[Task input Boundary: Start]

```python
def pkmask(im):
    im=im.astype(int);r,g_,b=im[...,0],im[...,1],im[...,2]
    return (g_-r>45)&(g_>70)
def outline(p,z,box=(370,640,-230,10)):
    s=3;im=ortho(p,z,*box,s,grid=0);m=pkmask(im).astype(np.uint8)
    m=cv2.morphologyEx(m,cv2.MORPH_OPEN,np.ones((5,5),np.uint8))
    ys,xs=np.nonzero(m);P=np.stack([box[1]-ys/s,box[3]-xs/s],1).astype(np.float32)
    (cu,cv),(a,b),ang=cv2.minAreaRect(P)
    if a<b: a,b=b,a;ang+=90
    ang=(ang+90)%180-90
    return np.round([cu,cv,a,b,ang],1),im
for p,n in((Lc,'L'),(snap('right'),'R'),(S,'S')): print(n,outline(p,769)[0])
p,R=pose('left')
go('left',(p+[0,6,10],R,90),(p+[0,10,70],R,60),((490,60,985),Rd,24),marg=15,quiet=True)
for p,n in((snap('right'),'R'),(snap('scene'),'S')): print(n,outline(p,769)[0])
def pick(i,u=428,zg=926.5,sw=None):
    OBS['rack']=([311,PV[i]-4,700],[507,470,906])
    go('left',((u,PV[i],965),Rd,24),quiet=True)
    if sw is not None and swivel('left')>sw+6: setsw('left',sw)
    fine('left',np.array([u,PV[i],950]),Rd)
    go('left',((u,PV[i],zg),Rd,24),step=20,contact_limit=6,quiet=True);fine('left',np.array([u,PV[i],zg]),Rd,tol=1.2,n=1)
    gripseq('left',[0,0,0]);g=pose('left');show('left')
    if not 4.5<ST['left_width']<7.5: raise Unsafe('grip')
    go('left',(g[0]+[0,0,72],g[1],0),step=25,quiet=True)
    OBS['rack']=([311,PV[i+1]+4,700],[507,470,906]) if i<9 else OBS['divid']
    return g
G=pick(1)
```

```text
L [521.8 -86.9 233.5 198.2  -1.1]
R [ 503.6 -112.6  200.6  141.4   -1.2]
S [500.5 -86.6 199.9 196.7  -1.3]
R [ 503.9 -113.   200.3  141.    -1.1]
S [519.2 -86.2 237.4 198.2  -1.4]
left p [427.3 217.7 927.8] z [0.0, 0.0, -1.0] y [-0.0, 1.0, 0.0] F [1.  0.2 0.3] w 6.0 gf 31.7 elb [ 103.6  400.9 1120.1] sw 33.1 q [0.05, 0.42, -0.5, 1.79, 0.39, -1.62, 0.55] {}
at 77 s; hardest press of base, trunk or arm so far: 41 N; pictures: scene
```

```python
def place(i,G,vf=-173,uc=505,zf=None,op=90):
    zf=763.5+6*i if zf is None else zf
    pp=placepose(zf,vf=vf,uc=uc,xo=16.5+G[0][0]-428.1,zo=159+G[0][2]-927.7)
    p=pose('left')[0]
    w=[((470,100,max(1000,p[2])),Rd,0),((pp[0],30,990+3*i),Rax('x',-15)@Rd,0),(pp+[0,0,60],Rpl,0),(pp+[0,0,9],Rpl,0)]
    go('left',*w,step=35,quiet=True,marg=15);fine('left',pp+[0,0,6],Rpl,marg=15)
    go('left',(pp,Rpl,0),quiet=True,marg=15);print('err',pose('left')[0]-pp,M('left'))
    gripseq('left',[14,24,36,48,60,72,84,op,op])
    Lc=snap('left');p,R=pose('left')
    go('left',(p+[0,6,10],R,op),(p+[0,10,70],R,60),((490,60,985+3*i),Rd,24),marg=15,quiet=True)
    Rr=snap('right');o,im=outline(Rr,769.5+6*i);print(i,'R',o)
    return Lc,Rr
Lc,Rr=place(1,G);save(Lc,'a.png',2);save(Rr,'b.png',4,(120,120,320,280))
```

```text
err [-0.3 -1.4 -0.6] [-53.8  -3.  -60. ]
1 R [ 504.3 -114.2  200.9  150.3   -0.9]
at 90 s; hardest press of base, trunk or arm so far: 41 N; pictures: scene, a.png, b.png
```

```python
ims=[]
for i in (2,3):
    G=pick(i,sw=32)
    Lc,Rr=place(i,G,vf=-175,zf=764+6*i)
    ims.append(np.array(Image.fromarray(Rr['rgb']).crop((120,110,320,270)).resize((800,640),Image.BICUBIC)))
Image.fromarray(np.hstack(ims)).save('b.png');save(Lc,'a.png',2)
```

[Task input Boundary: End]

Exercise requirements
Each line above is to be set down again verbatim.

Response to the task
```python
def pkmask(im):
    im=im.astype(int);r,g_,b=im[...,0],im[...,1],im[...,2]
    return (g_-r>45)&(g_>70)
def outline(p,z,box=(370,640,-230,10)):
    s=3;im=ortho(p,z,*box,s,grid=0);m=pkmask(im).astype(np.uint8)
    m=cv2.morphologyEx(m,cv2.MORPH_OPEN,np.ones((5,5),np.uint8))
    ys,xs=np.nonzero(m);P=np.stack([box[1]-ys/s,box[3]-xs/s],1).astype(np.float32)
    (cu,cv),(a,b),ang=cv2.minAreaRect(P)
    if a<b: a,b=b,a;ang+=90
    ang=(ang+90)%180-90
    return np.round([cu,cv,a,b,ang],1),im
for p,n in((Lc,'L'),(snap('right'),'R'),(S,'S')): print(n,outline(p,769)[0])
p,R=pose('left')
go('left',(p+[0,6,10],R,90),(p+[0,10,70],R,60),((490,60,985),Rd,24),marg=15,quiet=True)
for p,n in((snap('right'),'R'),(snap('scene'),'S')): print(n,outline(p,769)[0])
def pick(i,u=428,zg=926.5,sw=None):
    OBS['rack']=([311,PV[i]-4,700],[507,470,906])
    go('left',((u,PV[i],965),Rd,24),quiet=True)
    if sw is not None and swivel('left')>sw+6: setsw('left',sw)
    fine('left',np.array([u,PV[i],950]),Rd)
    go('left',((u,PV[i],zg),Rd,24),step=20,contact_limit=6,quiet=True);fine('left',np.array([u,PV[i],zg]),Rd,tol=1.2,n=1)
    gripseq('left',[0,0,0]);g=pose('left');show('left')
    if not 4.5<ST['left_width']<7.5: raise Unsafe('grip')
    go('left',(g[0]+[0,0,72],g[1],0),step=25,quiet=True)
    OBS['rack']=([311,PV[i+1]+4,700],[507,470,906]) if i<9 else OBS['divid']
    return g
G=pick(1)
```

```text
L [521.8 -86.9 233.5 198.2  -1.1]
R [ 503.6 -112.6  200.6  141.4   -1.2]
S [500.5 -86.6 199.9 196.7  -1.3]
R [ 503.9 -113.   200.3  141.    -1.1]
S [519.2 -86.2 237.4 198.2  -1.4]
left p [427.3 217.7 927.8] z [0.0, 0.0, -1.0] y [-0.0, 1.0, 0.0] F [1.  0.2 0.3] w 6.0 gf 31.7 elb [ 103.6  400.9 1120.1] sw 33.1 q [0.05, 0.42, -0.5, 1.79, 0.39, -1.62, 0.55] {}
at 77 s; hardest press of base, trunk or arm so far: 41 N; pictures: scene
```

```python
def place(i,G,vf=-173,uc=505,zf=None,op=90):
    zf=763.5+6*i if zf is None else zf
    pp=placepose(zf,vf=vf,uc=uc,xo=16.5+G[0][0]-428.1,zo=159+G[0][2]-927.7)
    p=pose('left')[0]
    w=[((470,100,max(1000,p[2])),Rd,0),((pp[0],30,990+3*i),Rax('x',-15)@Rd,0),(pp+[0,0,60],Rpl,0),(pp+[0,0,9],Rpl,0)]
    go('left',*w,step=35,quiet=True,marg=15);fine('left',pp+[0,0,6],Rpl,marg=15)
    go('left',(pp,Rpl,0),quiet=True,marg=15);print('err',pose('left')[0]-pp,M('left'))
    gripseq('left',[14,24,36,48,60,72,84,op,op])
    Lc=snap('left');p,R=pose('left')
    go('left',(p+[0,6,10],R,op),(p+[0,10,70],R,60),((490,60,985+3*i),Rd,24),marg=15,quiet=True)
    Rr=snap('right');o,im=outline(Rr,769.5+6*i);print(i,'R',o)
    return Lc,Rr
Lc,Rr=place(1,G);save(Lc,'a.png',2);save(Rr,'b.png',4,(120,120,320,280))
```

```text
err [-0.3 -1.4 -0.6] [-53.8  -3.  -60. ]
1 R [ 504.3 -114.2  200.9  150.3   -0.9]
at 90 s; hardest press of base, trunk or arm so far: 41 N; pictures: scene, a.png, b.png
```

```python
ims=[]
for i in (2,3):
    G=pick(i,sw=32)
    Lc,Rr=place(i,G,vf=-175,zf=764+6*i)
    ims.append(np.array(Image.fromarray(Rr['rgb']).crop((120,110,320,270)).resize((800,640),Image.BICUBIC)))
Image.fromarray(np.hstack(ims)).save('b.png');save(Lc,'a.png',2)
```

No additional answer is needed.